Notes about the moment of inertia:

• In physics, the moment of inertia $J$ is normally denoted as $I$. In electrical engineering, the convention is for the letter "i" to always be reserved for current, and is therefore often replaced by the letter "j", e.g. the complex number operator i in mathematics is j in electrical engineering.
• Moment of inertia is also referred to as $WR^{2}$ or $WK^{2}$, where $WK^{2} = \frac{1}{2} WR^{2}$. WR2 literally stands for weight x radius squared.
• WR2 is often used with imperial units of lb.ft2 or slug.ft2. Conversions factors:
• 1 lb.ft2 = 0.04214 kg.m2
• 1 slug.ft2 = 1.356 kg.m2

## Normalised Inertia Constants

The moment of inertia can be expressed as a normalised quantity called the inertia constant H, calculated as the ratio of the rotational kinetic energy of the machine at nominal speed to its rated power (VA):

$H = \frac{1}{2} \frac{J \omega_0^{2}}{S_{b}}$

where $H$ is the inertia constant (s)

$\omega_{0} = 2 \pi \times \frac{n}{60}$ is the nominal mechanical angular frequency (rad/s)
$n$ is the nominal speed of the machine (revolutions per minute)
$S_{b}$ is the rated power of the machine (VA)

## Generator Inertia

The moment of inertia for a generator is dependent on its mass and apparent radius, which in turn is largely driven by its prime mover type.
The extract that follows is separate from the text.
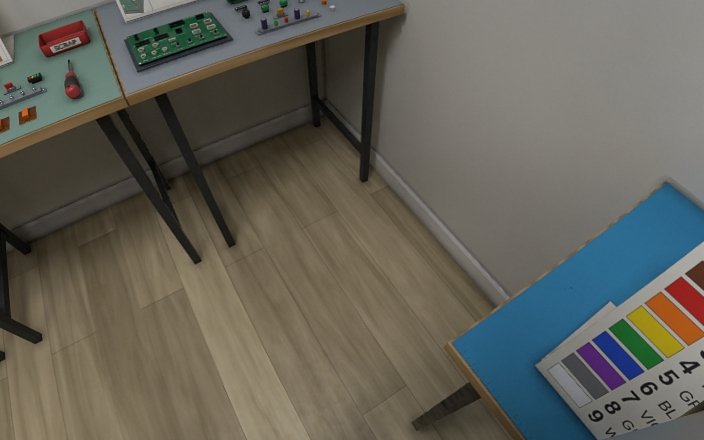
 Steam turbine Hydro turbine Combustion engine
 Aeroderivative gas turbine Industrial gas turbine

Based on actual generator data, the normalised inertia constants for different types and sizes of generators are summarised in the table below:

Machine type Number of samples MVA Rating Inertia constant H
Min Median Max Min Median Max
Steam turbine 45 28.6 389 904 2.1 3.2 5.7
Gas turbine 47 22.5 99.5 588 1.9 5.0 8.9
Hydro turbine 22 13.3 46.8 312.5 2.4 3.7 6.8
Combustion engine 26 0.3 1.25 2.5 0.6 0.95 1.6

## Relationship between Inertia and Frequency

Inertia is the stored kinetic energy in the rotating masses coupled to the power system. Whenever there is a mismatch between generation and demand (either a deficit or excess of energy), the difference in energy is made up by the system inertia.
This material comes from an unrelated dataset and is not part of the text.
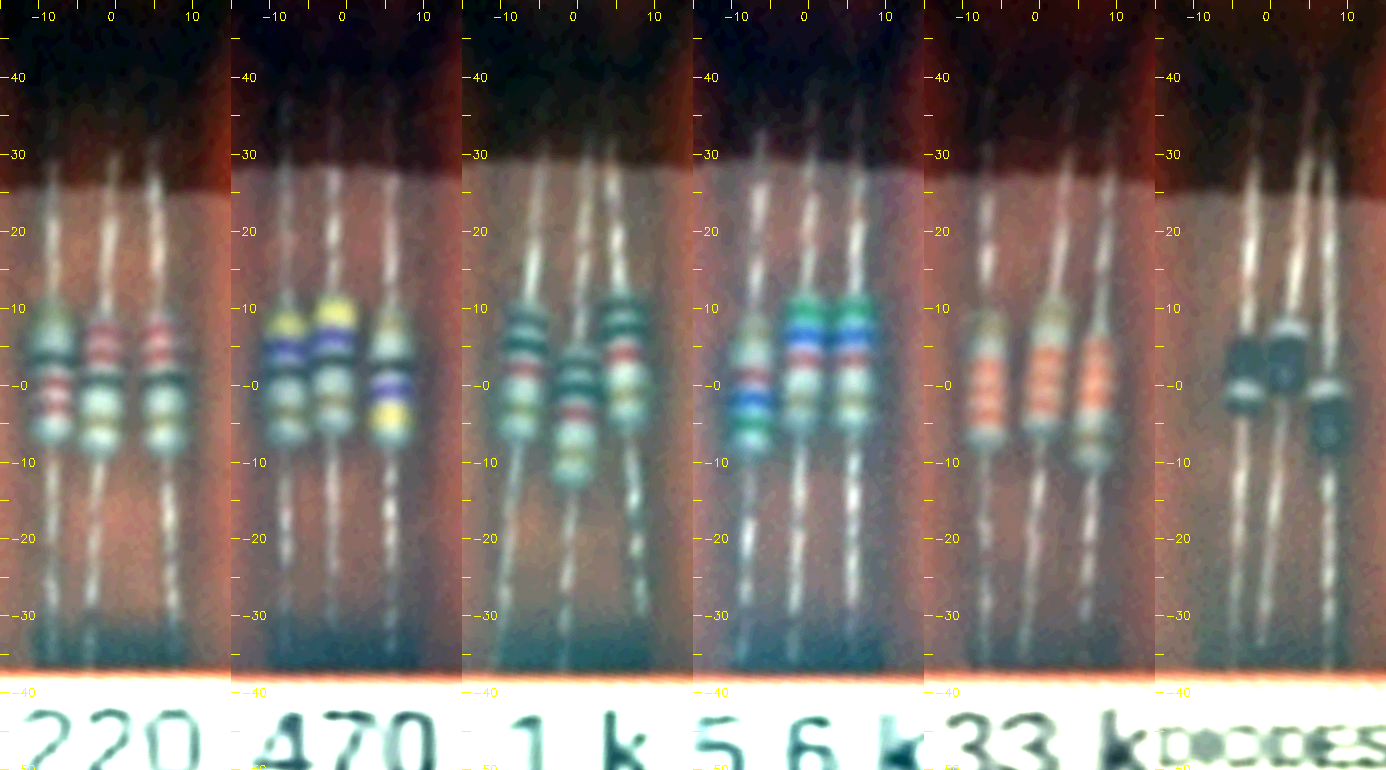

For example, suppose a generator suddenly disconnects from the network. In that instant, the equilibrium in generation and demand is broken and demand exceeds generation. Because energy must be conserved, there must always be energy balance in the system and the instantaneous deficit in energy is supplied by the system inertia. However, the kinetic energy in rotating masses is finite and when energy is used to supply demand, the rotating masses begin to slow down. In aggregate, the speed of rotation of these rotating masses is roughly proportional to the system frequency and so the frequency begins to fall. New generation must be added to the system to reestablish the equilibrium between generation and demand and restore system frequency, i.e. put enough kinetic energy back into the rotating masses such that it rotates at a speed proportional with nominal frequency (50/60 Hz).

The figure to the right illustrates this concept by way of a tank of water where system demand is a flow of water coming out of the bottom of the tap and generation is a hose that tops up the water in the tank (here the system operator manages the tap, which determines how much water comes out of the hose). The system frequency is the water level and the inertia is the volume of water in the tank. This analogy is instructive because it can be easily visualised that if system inertia was very large, then the volume of water and the tank itself would also be very large. Therefore, a deficit of generation would cause the system frequency to fall, but at a slower rate than if the system inertia was small. Likewise, excess generation would fill up the tank and cause frequency to rise, but at a slower rate if inertia is very large.

Frequency response after a generator trip at different levels of system inertia

Therefore, it can be said that system inertia is related to the rate at which frequency rises or falls in a system whenever there is a mismatch between generation and load. The standard industry term for this is the Rate of Change of Frequency (RoCoF).